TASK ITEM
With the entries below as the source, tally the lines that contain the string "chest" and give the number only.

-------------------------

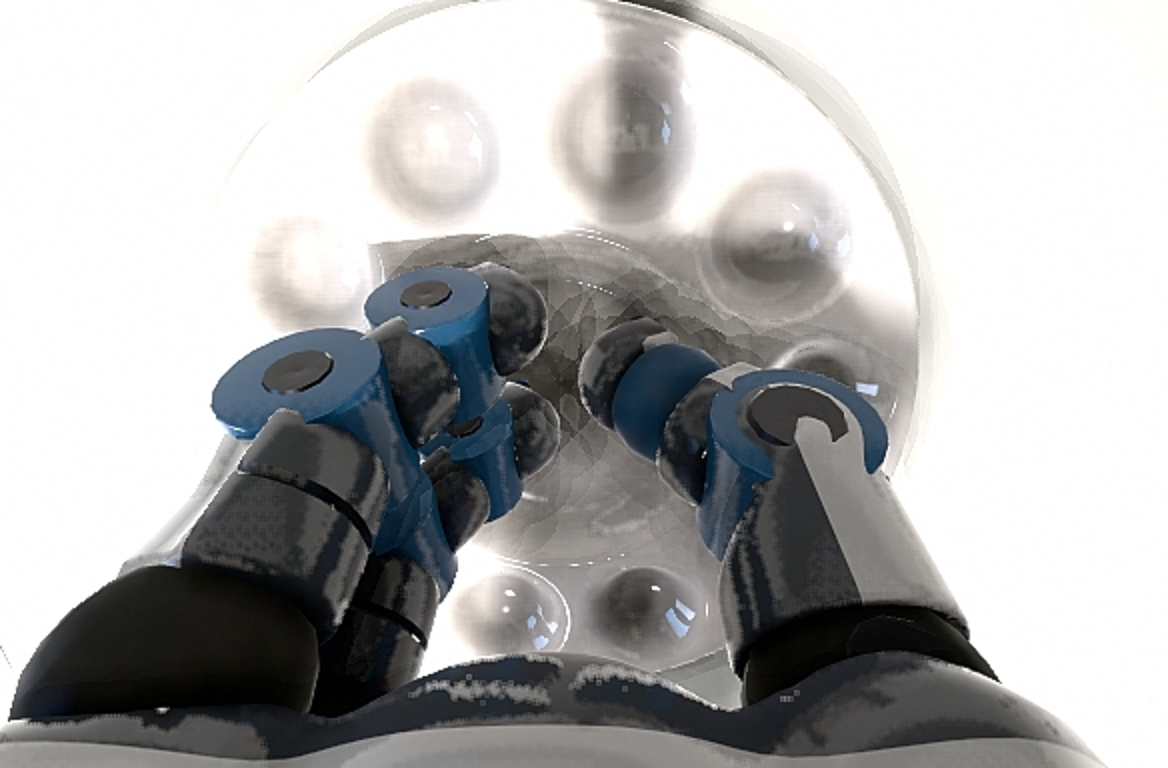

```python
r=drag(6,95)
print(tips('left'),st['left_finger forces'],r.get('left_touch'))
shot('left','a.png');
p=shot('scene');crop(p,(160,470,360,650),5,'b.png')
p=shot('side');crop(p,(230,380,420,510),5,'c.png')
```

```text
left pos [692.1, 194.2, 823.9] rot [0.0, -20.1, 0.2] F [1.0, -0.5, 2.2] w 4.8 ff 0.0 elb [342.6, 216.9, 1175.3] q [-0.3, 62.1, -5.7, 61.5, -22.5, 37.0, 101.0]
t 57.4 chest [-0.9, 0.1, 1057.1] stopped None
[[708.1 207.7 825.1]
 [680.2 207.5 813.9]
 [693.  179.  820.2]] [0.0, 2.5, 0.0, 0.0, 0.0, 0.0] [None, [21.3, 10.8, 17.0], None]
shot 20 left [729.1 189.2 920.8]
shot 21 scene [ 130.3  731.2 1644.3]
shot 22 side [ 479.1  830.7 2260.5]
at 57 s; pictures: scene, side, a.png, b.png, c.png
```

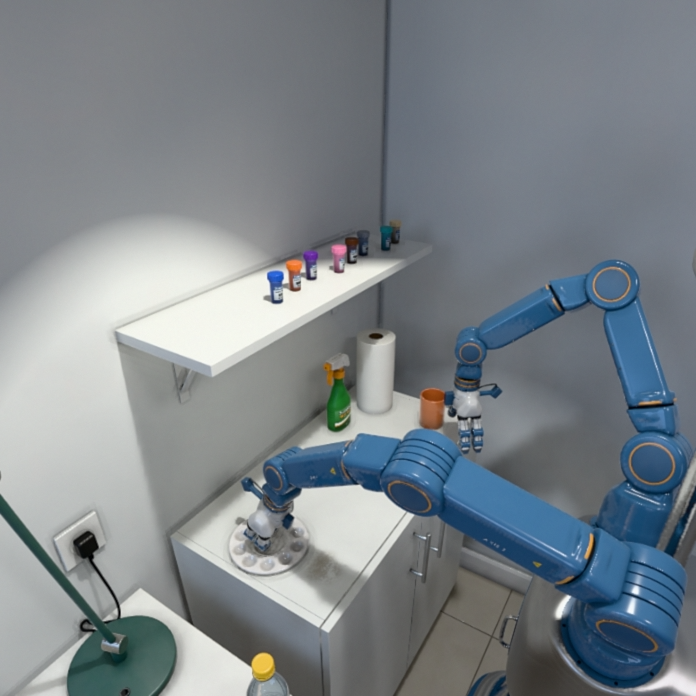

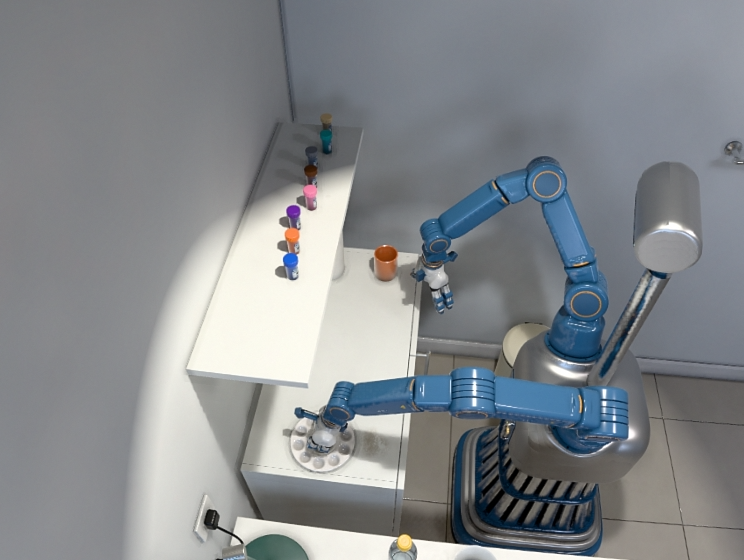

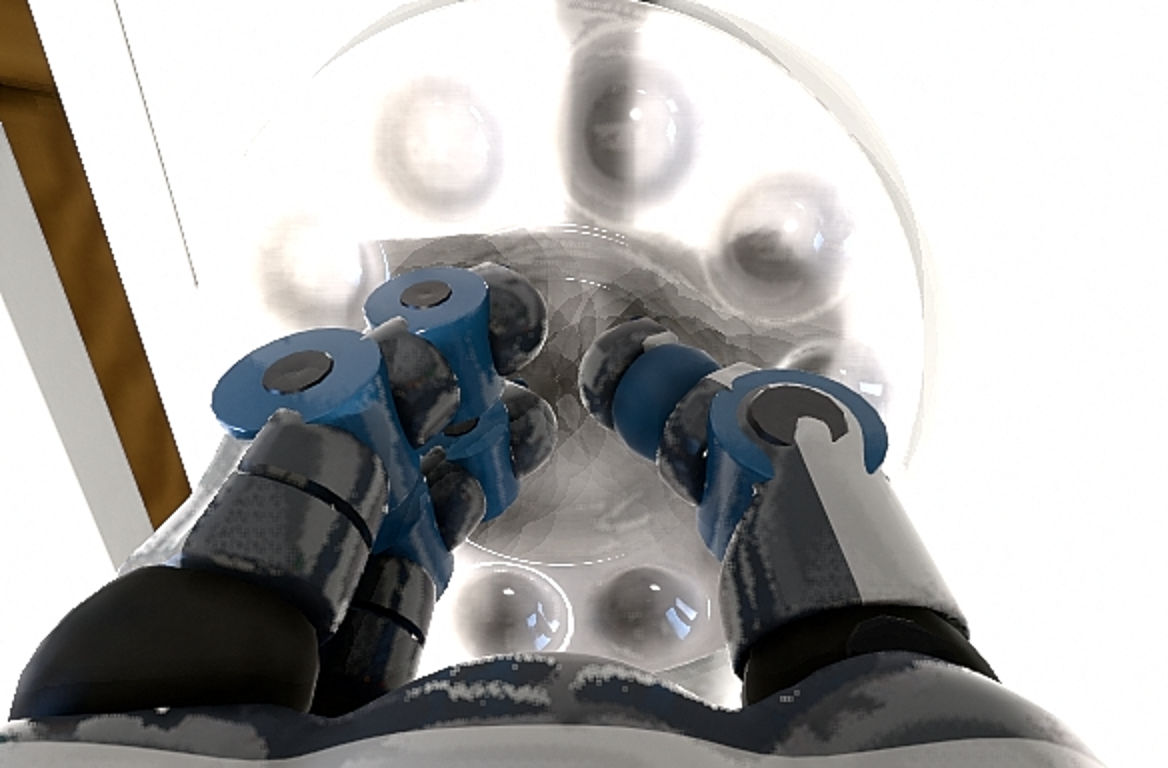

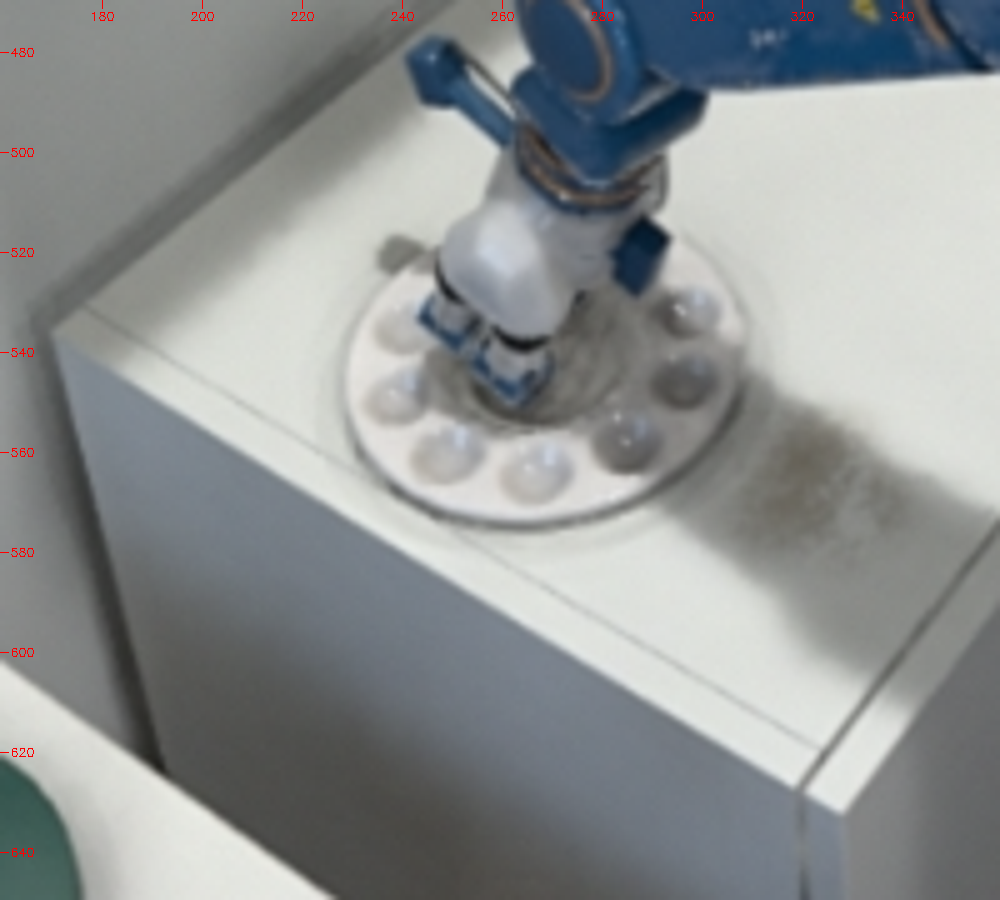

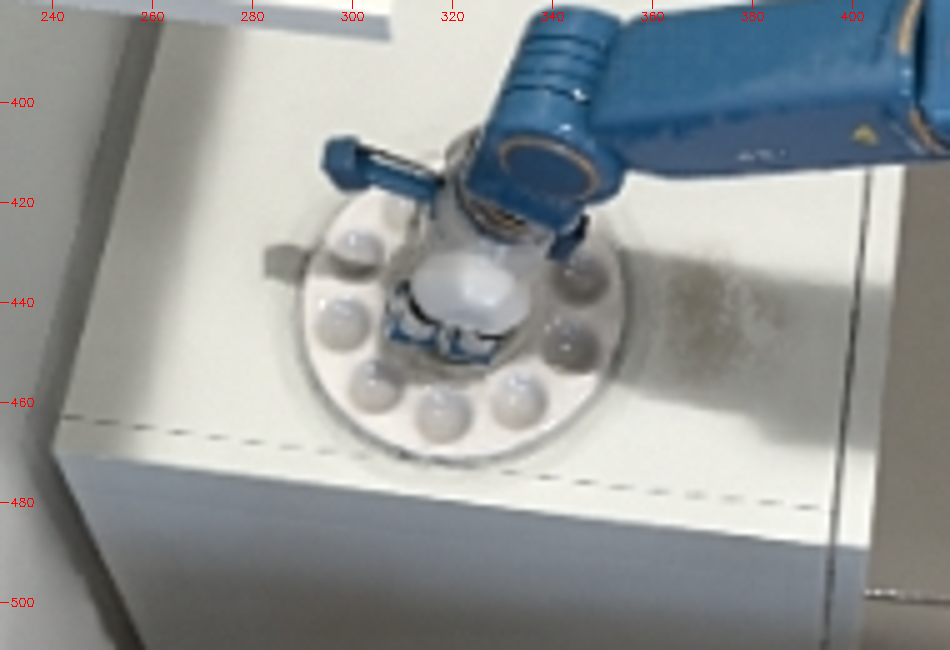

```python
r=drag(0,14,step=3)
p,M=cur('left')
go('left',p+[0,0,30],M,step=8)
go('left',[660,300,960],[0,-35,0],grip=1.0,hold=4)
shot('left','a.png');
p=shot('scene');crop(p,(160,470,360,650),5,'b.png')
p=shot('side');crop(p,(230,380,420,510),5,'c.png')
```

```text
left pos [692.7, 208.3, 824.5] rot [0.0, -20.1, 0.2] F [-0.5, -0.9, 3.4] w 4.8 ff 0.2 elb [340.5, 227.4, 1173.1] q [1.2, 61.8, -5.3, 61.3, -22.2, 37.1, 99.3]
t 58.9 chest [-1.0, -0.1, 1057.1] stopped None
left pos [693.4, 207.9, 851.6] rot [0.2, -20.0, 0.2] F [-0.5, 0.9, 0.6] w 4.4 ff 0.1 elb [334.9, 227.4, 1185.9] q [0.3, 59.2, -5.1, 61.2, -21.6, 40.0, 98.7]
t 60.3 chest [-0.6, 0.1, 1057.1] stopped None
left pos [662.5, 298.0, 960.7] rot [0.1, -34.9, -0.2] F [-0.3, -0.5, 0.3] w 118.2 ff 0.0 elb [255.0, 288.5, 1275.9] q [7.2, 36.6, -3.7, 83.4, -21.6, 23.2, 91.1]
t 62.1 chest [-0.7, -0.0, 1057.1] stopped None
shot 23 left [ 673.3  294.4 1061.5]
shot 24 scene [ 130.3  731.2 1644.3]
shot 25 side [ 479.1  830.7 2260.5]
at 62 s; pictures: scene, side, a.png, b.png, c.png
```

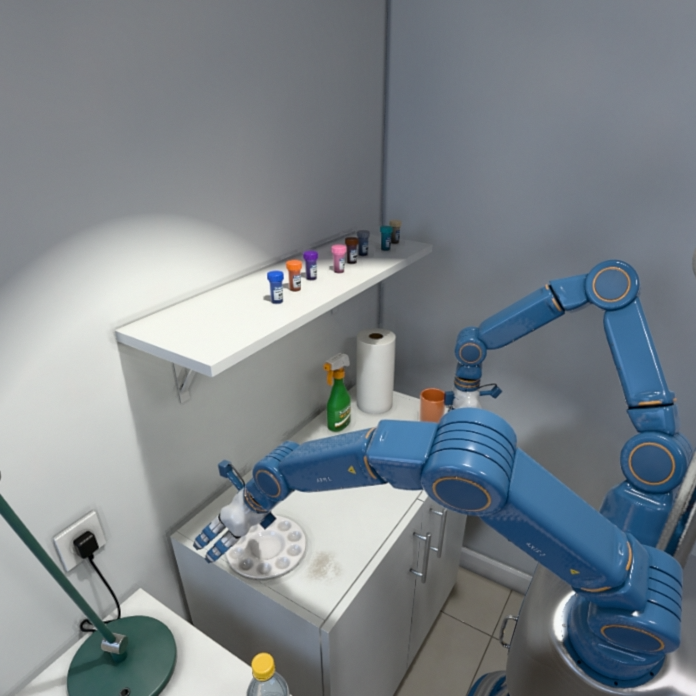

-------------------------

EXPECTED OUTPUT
4